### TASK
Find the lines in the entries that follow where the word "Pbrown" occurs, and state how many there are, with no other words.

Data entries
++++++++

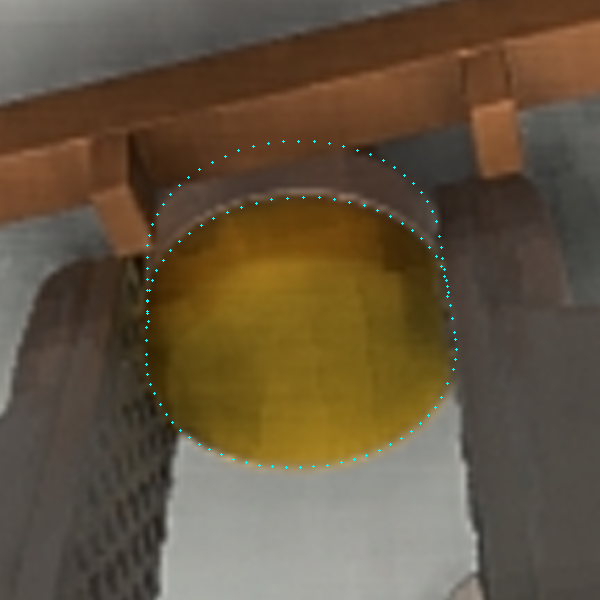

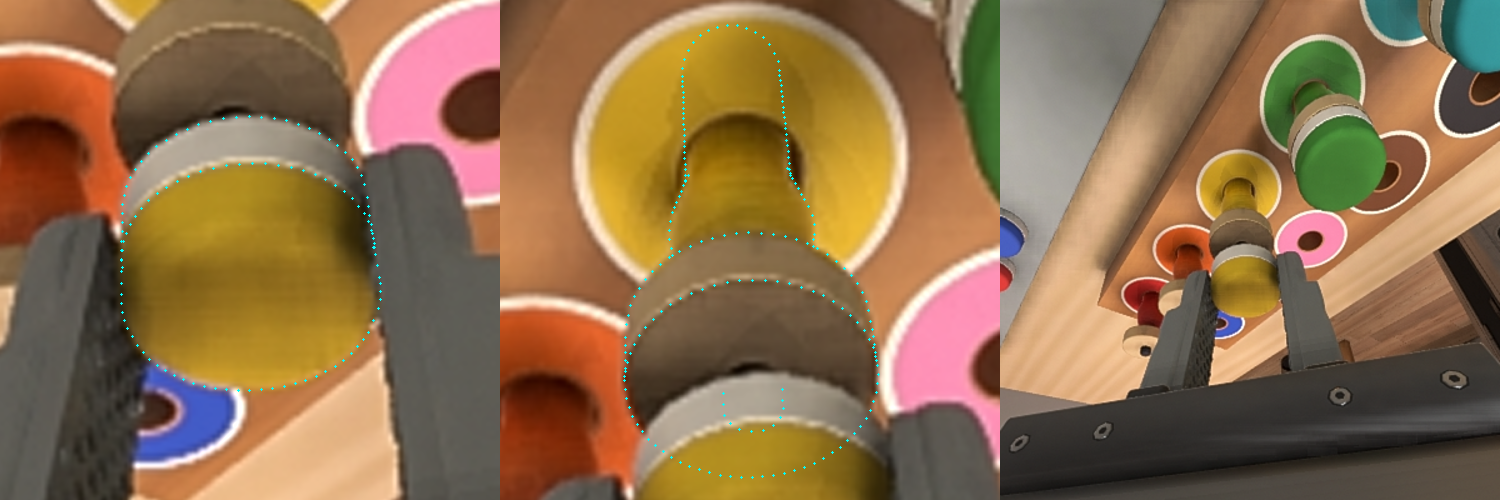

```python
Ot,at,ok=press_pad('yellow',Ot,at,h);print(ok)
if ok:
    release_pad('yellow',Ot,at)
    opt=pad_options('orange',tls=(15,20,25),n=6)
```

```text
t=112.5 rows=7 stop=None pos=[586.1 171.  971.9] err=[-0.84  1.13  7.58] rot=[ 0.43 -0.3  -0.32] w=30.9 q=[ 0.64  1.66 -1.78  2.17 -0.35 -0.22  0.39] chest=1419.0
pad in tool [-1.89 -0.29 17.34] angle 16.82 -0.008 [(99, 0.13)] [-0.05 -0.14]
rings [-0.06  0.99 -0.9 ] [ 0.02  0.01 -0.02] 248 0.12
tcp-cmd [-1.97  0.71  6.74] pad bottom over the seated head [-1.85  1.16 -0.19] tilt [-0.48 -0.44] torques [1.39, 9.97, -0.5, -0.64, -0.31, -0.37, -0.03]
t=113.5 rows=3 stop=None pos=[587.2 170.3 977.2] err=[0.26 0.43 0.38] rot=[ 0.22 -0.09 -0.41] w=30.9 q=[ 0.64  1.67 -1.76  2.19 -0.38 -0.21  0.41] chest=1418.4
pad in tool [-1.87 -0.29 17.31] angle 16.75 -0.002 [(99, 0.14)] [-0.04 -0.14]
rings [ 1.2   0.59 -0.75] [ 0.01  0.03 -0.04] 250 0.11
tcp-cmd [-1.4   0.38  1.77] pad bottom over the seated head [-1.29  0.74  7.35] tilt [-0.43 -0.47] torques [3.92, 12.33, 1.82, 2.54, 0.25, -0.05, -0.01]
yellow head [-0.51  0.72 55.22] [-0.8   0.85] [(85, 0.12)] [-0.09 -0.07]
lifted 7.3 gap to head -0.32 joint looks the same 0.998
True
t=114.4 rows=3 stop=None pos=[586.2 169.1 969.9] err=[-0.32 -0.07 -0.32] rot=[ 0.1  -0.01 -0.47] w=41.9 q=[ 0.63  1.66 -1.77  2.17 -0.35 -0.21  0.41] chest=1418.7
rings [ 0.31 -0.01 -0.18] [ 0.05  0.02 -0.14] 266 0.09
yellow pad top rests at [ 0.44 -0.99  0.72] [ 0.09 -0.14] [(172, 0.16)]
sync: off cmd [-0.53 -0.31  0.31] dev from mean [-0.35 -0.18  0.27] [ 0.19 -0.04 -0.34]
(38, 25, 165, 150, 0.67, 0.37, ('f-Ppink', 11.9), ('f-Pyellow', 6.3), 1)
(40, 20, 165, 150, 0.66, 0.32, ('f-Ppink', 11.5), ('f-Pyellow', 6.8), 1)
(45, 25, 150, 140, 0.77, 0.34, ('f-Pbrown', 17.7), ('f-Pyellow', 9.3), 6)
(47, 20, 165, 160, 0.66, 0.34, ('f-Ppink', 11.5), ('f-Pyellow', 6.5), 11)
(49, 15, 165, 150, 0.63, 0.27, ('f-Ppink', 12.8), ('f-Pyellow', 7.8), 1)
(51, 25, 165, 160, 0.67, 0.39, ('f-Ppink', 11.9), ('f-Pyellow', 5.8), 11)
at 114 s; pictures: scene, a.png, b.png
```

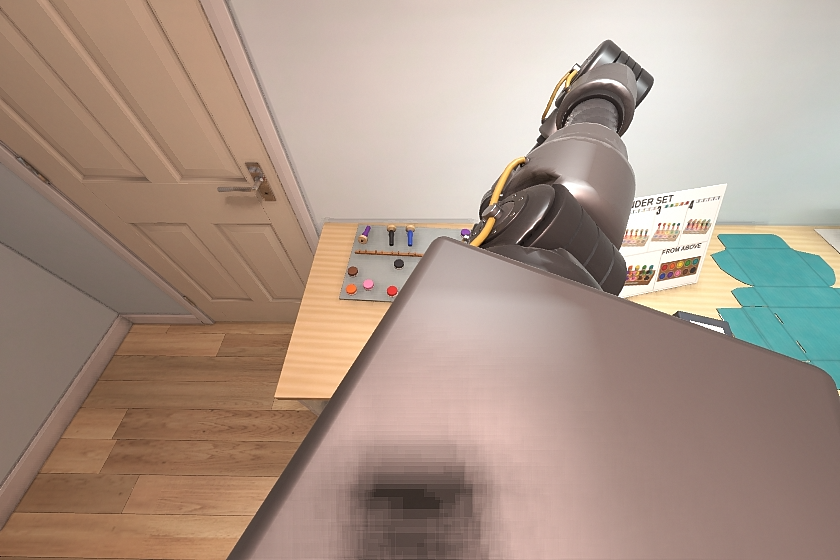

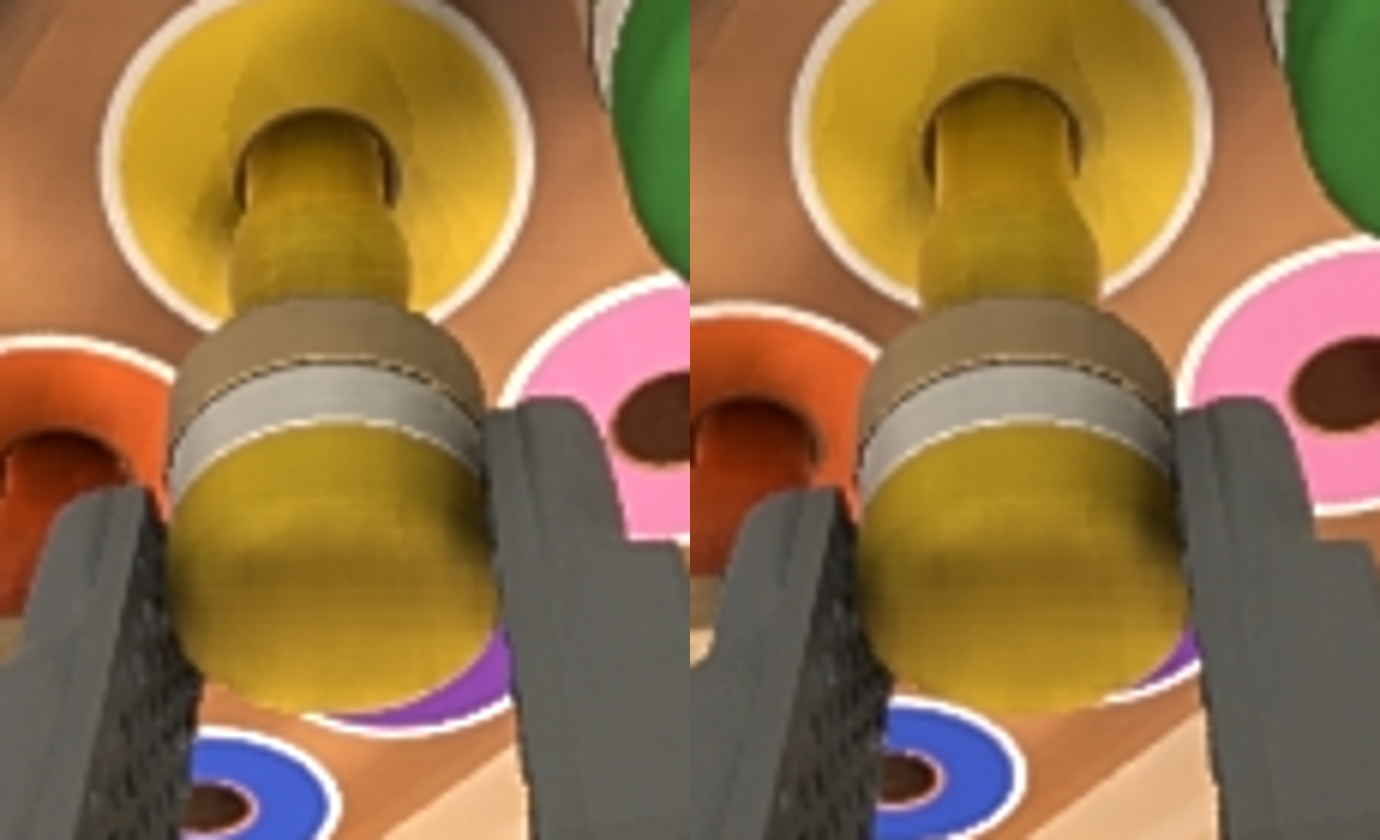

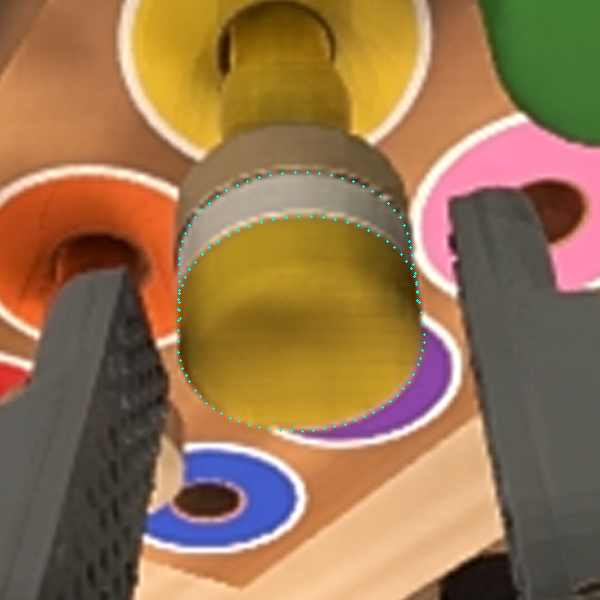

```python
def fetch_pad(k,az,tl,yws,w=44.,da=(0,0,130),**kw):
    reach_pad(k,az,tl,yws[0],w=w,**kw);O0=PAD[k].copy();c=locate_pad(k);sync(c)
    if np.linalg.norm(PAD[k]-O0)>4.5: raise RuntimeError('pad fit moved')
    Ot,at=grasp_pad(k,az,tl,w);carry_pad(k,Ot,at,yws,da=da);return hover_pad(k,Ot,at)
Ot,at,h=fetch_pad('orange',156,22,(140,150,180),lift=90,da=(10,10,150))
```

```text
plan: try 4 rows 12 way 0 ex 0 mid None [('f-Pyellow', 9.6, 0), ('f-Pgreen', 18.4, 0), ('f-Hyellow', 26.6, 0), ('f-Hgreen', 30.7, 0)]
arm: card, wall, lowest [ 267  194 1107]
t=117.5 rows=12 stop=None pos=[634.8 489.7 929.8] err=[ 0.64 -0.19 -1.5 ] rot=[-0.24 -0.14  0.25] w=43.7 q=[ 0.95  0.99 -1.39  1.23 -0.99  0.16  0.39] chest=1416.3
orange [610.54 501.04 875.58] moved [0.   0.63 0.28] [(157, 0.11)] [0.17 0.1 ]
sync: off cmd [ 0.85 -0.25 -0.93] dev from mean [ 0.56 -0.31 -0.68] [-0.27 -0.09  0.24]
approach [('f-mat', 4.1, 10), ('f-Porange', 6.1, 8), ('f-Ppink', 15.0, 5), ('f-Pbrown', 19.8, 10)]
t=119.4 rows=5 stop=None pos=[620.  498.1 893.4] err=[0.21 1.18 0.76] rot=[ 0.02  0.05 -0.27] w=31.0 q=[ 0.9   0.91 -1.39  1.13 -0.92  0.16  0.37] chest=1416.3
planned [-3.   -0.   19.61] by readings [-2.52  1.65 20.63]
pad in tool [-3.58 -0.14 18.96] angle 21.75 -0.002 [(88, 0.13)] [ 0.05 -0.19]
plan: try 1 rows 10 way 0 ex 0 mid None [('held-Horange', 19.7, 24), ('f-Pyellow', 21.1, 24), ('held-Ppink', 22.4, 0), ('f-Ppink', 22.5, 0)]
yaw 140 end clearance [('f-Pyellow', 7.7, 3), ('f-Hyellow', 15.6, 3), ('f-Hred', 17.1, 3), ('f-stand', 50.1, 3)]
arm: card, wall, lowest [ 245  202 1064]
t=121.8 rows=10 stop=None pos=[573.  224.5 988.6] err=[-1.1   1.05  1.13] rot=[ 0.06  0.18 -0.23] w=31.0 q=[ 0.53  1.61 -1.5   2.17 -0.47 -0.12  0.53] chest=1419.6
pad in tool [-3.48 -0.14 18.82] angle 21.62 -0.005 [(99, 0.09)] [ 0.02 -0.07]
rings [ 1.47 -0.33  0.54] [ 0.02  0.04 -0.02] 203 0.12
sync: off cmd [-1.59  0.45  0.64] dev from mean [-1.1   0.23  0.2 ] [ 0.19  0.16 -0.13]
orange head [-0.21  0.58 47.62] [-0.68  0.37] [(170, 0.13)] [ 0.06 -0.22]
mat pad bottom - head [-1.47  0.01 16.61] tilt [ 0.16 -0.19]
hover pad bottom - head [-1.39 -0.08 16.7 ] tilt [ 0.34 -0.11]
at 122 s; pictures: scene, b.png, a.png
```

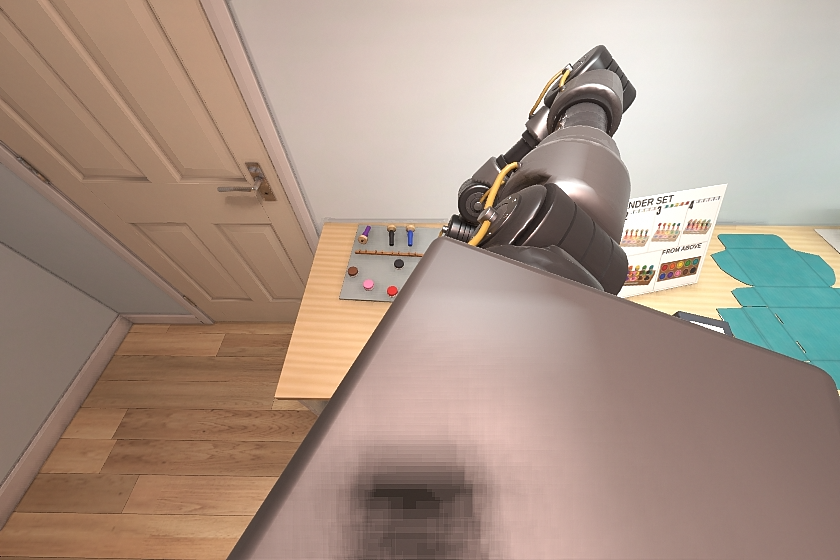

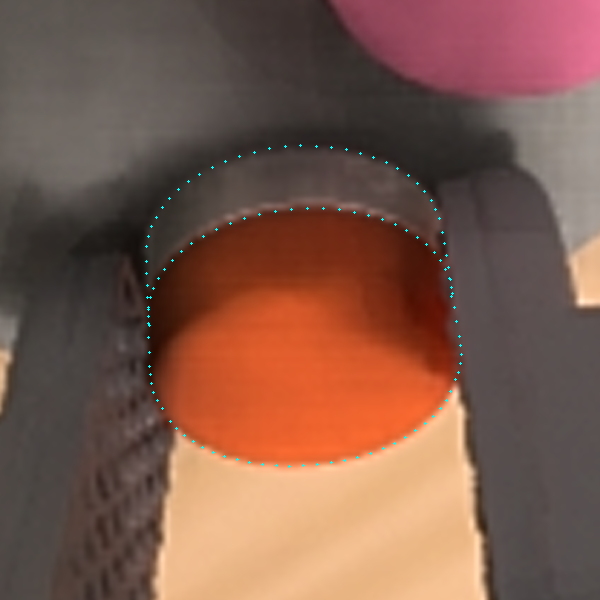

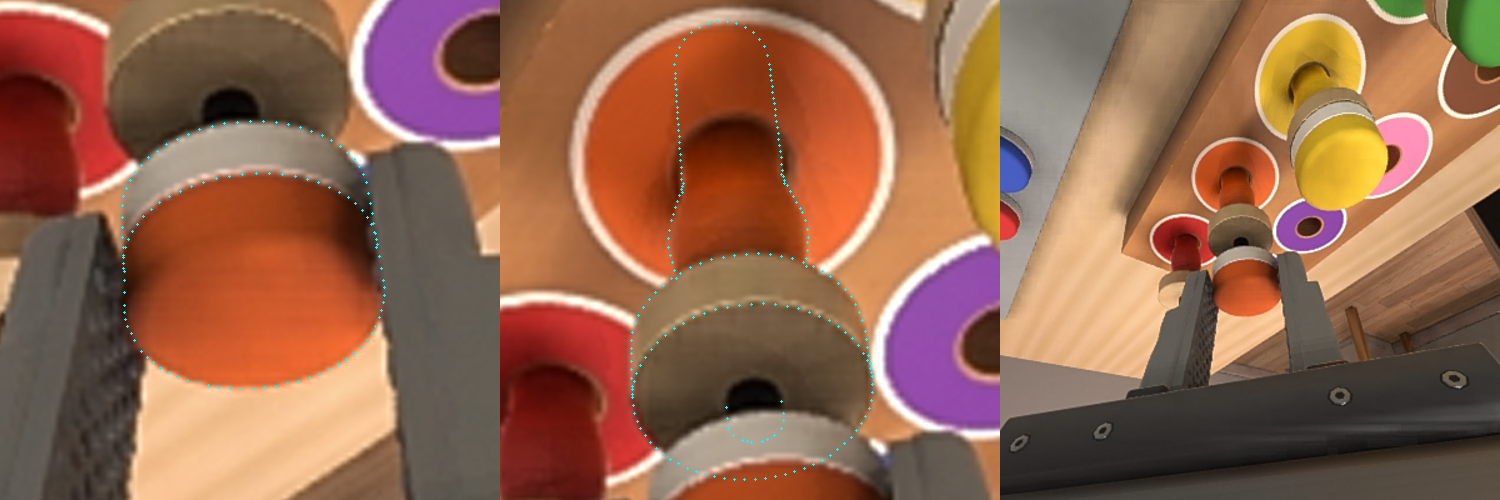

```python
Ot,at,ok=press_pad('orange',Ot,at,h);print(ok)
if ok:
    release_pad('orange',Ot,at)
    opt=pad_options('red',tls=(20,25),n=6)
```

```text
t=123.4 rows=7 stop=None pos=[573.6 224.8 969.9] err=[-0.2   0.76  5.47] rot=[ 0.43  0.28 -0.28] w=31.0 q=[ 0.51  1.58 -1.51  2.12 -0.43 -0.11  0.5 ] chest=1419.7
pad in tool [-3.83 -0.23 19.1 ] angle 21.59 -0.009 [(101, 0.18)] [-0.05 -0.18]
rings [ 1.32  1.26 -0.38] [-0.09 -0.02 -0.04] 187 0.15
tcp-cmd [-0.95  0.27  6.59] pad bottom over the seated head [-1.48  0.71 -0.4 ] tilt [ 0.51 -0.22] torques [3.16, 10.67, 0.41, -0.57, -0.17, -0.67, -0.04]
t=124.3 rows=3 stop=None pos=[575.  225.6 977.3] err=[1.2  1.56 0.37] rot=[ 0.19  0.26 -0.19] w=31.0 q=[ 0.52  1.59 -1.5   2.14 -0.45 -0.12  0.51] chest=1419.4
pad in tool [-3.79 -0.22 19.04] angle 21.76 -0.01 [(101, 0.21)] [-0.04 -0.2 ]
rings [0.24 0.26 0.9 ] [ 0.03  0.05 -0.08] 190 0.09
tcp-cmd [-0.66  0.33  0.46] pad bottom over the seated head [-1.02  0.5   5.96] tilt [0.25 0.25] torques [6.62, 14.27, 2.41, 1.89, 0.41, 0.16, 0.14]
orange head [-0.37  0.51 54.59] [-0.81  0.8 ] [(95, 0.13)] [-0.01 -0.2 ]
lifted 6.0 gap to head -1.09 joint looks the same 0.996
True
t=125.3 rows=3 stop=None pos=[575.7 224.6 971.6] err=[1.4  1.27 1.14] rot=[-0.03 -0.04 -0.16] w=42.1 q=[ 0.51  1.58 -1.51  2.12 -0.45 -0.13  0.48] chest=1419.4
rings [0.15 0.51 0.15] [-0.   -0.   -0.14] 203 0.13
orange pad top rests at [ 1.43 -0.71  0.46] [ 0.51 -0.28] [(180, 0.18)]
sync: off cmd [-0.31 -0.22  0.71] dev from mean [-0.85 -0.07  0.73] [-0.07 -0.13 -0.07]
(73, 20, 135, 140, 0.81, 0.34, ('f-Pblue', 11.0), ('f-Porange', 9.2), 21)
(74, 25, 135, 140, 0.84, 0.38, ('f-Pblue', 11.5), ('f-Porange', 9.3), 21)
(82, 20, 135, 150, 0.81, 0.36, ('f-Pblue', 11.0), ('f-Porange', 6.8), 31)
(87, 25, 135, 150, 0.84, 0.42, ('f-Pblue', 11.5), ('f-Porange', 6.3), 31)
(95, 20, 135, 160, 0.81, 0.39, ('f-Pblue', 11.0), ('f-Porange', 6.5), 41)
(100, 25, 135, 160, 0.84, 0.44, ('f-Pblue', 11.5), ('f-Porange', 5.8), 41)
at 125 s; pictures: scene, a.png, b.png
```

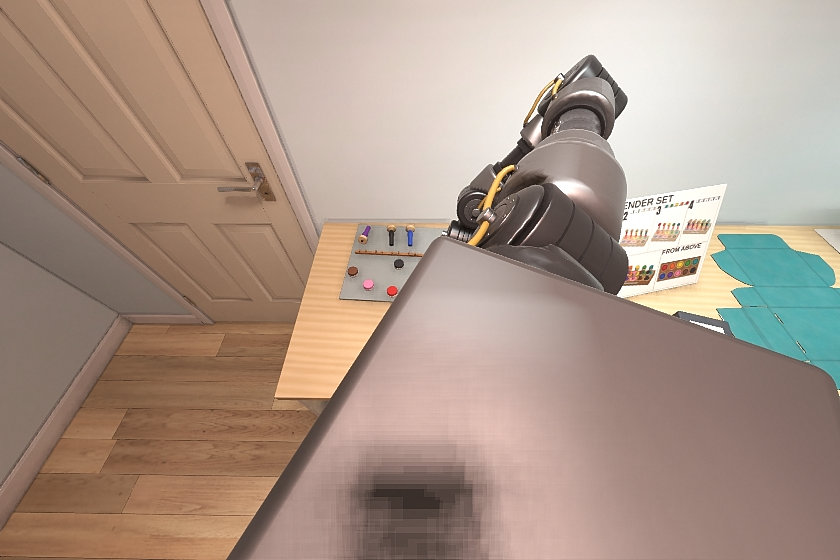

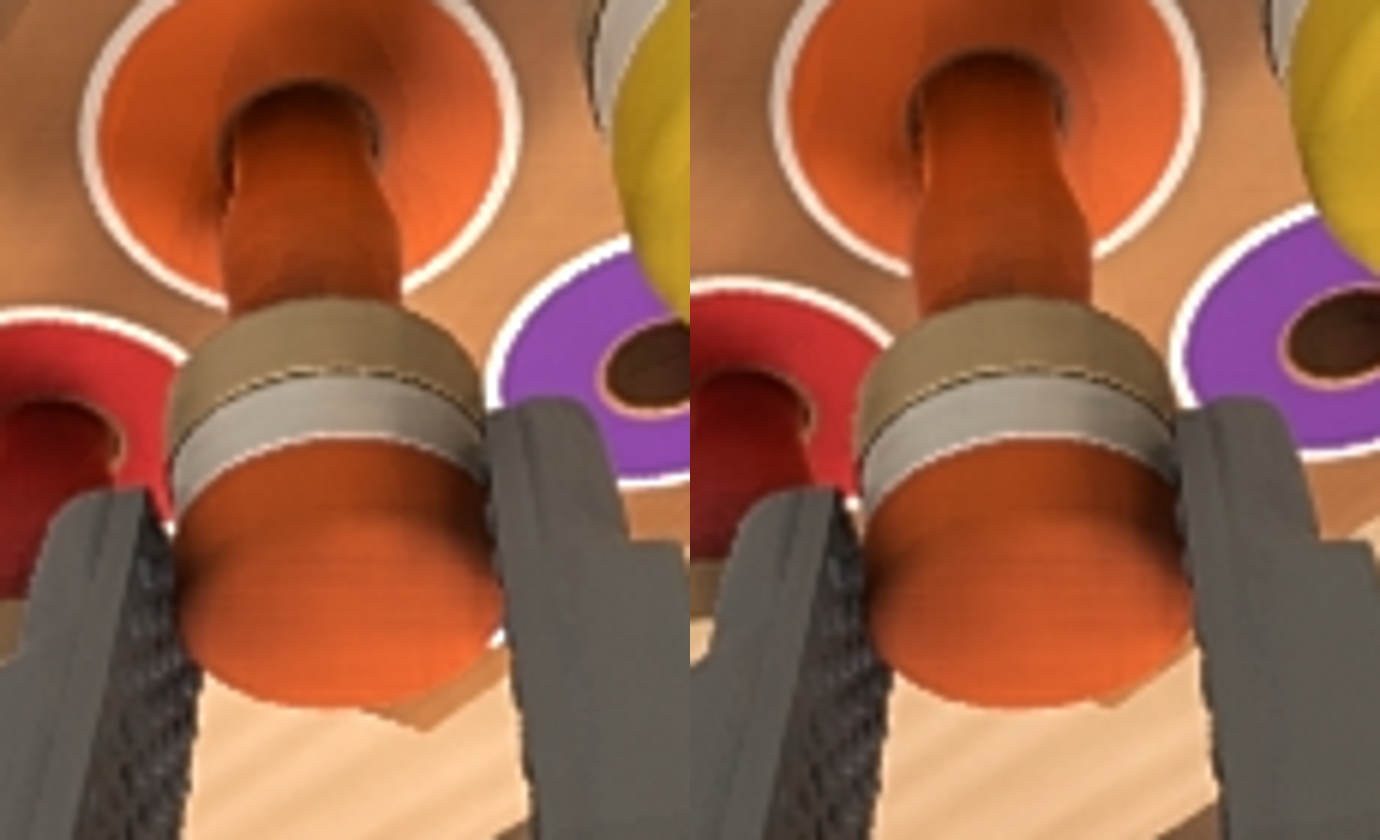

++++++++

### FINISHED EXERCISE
2